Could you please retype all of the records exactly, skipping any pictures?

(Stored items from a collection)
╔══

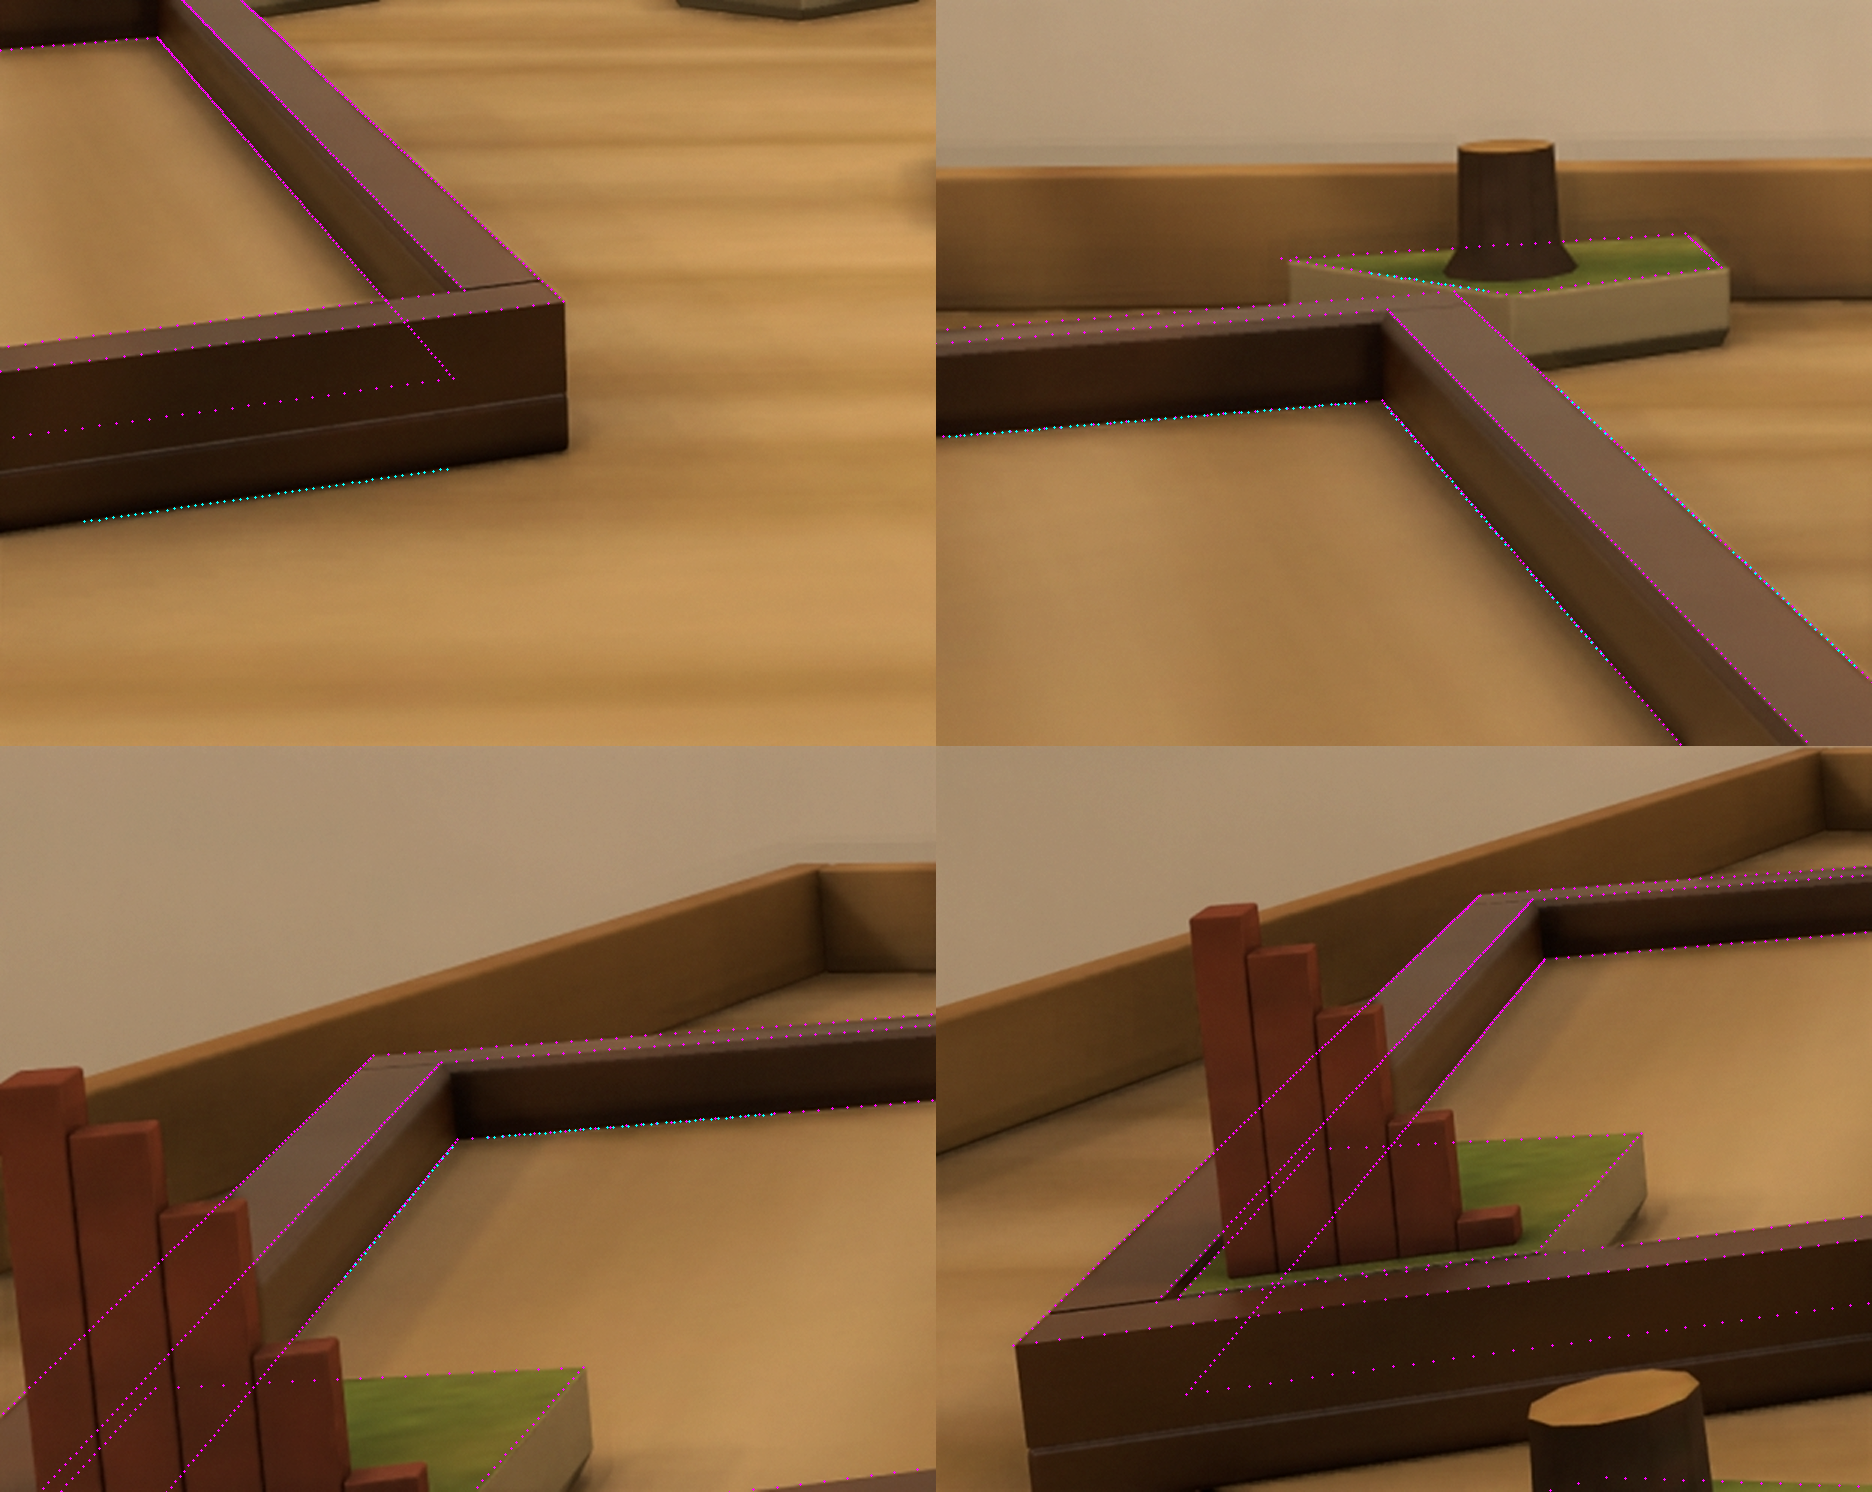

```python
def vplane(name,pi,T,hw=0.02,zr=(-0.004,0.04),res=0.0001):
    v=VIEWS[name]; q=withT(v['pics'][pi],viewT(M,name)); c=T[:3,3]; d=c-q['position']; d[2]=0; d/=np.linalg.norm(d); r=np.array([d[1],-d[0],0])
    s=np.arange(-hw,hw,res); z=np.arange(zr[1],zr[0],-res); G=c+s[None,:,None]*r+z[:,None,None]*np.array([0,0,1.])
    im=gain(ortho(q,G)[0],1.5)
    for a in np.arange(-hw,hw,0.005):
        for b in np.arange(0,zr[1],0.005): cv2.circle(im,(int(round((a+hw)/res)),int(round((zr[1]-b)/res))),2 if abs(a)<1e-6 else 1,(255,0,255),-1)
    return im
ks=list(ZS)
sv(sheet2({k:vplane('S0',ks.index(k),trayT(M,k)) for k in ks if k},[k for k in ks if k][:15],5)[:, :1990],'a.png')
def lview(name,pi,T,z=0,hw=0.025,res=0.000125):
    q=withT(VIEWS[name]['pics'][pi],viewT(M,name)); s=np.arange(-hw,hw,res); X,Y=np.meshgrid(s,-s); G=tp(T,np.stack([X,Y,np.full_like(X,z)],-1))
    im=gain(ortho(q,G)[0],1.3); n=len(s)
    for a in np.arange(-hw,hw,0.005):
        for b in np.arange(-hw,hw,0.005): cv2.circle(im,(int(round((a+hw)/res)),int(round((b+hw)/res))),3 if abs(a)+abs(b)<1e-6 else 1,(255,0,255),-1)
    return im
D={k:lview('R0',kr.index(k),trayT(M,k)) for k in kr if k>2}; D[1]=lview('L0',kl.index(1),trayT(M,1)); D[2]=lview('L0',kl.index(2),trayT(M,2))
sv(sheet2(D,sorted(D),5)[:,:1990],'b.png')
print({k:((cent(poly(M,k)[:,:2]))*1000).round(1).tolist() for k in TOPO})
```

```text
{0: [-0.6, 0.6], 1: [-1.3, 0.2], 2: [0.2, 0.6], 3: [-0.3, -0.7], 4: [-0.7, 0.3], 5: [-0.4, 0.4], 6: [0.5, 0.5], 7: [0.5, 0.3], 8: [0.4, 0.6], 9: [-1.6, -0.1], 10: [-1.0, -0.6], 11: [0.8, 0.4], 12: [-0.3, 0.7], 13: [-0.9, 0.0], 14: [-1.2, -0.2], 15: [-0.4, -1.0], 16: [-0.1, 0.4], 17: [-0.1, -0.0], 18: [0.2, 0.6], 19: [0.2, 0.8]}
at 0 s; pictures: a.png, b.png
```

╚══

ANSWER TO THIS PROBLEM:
```python
def vplane(name,pi,T,hw=0.02,zr=(-0.004,0.04),res=0.0001):
    v=VIEWS[name]; q=withT(v['pics'][pi],viewT(M,name)); c=T[:3,3]; d=c-q['position']; d[2]=0; d/=np.linalg.norm(d); r=np.array([d[1],-d[0],0])
    s=np.arange(-hw,hw,res); z=np.arange(zr[1],zr[0],-res); G=c+s[None,:,None]*r+z[:,None,None]*np.array([0,0,1.])
    im=gain(ortho(q,G)[0],1.5)
    for a in np.arange(-hw,hw,0.005):
        for b in np.arange(0,zr[1],0.005): cv2.circle(im,(int(round((a+hw)/res)),int(round((zr[1]-b)/res))),2 if abs(a)<1e-6 else 1,(255,0,255),-1)
    return im
ks=list(ZS)
sv(sheet2({k:vplane('S0',ks.index(k),trayT(M,k)) for k in ks if k},[k for k in ks if k][:15],5)[:, :1990],'a.png')
def lview(name,pi,T,z=0,hw=0.025,res=0.000125):
    q=withT(VIEWS[name]['pics'][pi],viewT(M,name)); s=np.arange(-hw,hw,res); X,Y=np.meshgrid(s,-s); G=tp(T,np.stack([X,Y,np.full_like(X,z)],-1))
    im=gain(ortho(q,G)[0],1.3); n=len(s)
    for a in np.arange(-hw,hw,0.005):
        for b in np.arange(-hw,hw,0.005): cv2.circle(im,(int(round((a+hw)/res)),int(round((b+hw)/res))),3 if abs(a)+abs(b)<1e-6 else 1,(255,0,255),-1)
    return im
D={k:lview('R0',kr.index(k),trayT(M,k)) for k in kr if k>2}; D[1]=lview('L0',kl.index(1),trayT(M,1)); D[2]=lview('L0',kl.index(2),trayT(M,2))
sv(sheet2(D,sorted(D),5)[:,:1990],'b.png')
print({k:((cent(poly(M,k)[:,:2]))*1000).round(1).tolist() for k in TOPO})
```

```text
{0: [-0.6, 0.6], 1: [-1.3, 0.2], 2: [0.2, 0.6], 3: [-0.3, -0.7], 4: [-0.7, 0.3], 5: [-0.4, 0.4], 6: [0.5, 0.5], 7: [0.5, 0.3], 8: [0.4, 0.6], 9: [-1.6, -0.1], 10: [-1.0, -0.6], 11: [0.8, 0.4], 12: [-0.3, 0.7], 13: [-0.9, 0.0], 14: [-1.2, -0.2], 15: [-0.4, -1.0], 16: [-0.1, 0.4], 17: [-0.1, -0.0], 18: [0.2, 0.6], 19: [0.2, 0.8]}
at 0 s; pictures: a.png, b.png
```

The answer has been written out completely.